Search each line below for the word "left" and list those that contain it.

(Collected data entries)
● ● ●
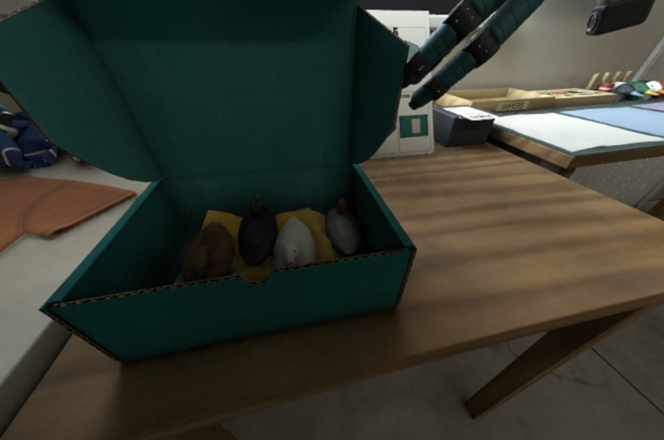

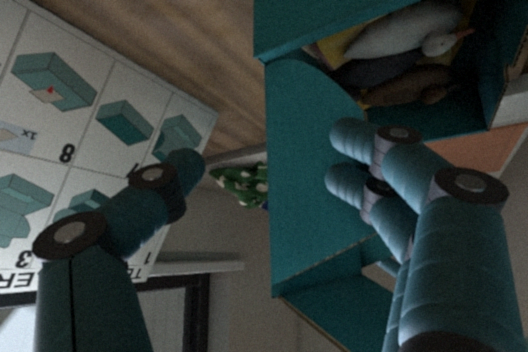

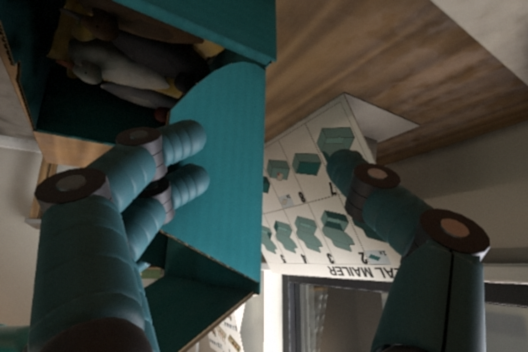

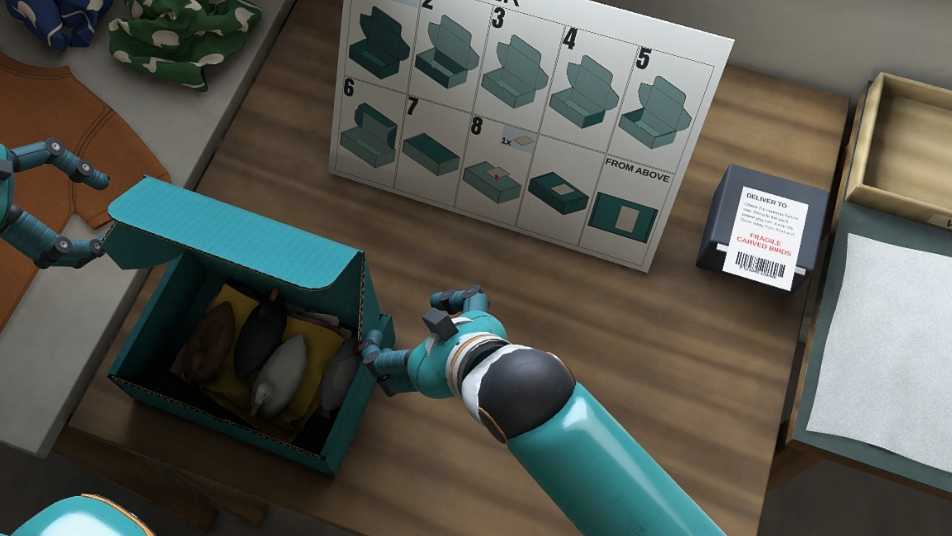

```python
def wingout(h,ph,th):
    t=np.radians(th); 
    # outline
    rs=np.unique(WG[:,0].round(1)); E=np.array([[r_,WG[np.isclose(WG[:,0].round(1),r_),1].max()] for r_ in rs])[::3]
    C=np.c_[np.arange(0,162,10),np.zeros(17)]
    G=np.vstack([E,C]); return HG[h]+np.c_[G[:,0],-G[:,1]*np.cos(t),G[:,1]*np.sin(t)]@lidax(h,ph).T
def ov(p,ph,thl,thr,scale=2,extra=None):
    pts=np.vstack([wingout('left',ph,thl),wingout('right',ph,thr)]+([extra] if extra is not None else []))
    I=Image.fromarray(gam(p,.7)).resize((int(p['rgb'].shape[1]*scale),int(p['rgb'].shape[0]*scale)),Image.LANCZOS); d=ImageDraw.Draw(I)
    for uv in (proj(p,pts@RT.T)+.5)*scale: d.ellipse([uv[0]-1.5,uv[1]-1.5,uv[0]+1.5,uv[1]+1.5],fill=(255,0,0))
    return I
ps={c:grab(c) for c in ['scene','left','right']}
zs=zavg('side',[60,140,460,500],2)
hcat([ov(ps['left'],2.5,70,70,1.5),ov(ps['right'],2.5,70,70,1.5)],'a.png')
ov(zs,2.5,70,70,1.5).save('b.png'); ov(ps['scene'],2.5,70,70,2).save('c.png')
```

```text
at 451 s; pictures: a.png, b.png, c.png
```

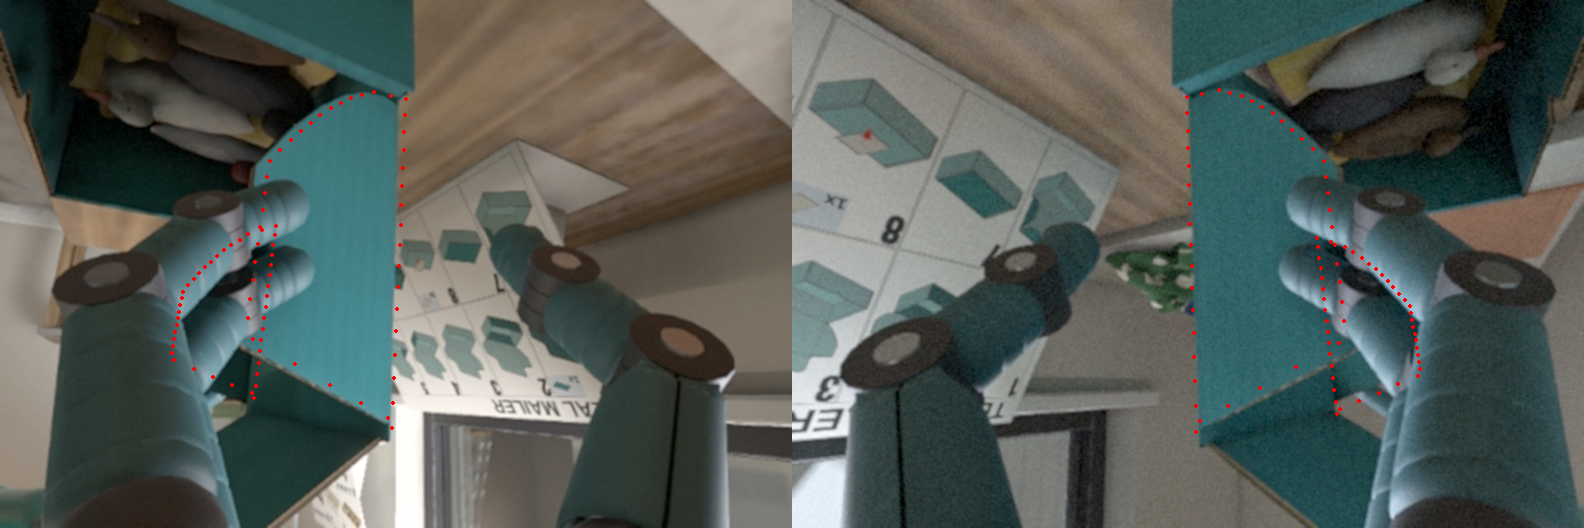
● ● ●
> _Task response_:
    pts=np.vstack([wingout('left',ph,thl),wingout('right',ph,thr)]+([extra] if extra is not None else []))
ps={c:grab(c) for c in ['scene','left','right']}
hcat([ov(ps['left'],2.5,70,70,1.5),ov(ps['right'],2.5,70,70,1.5)],'a.png')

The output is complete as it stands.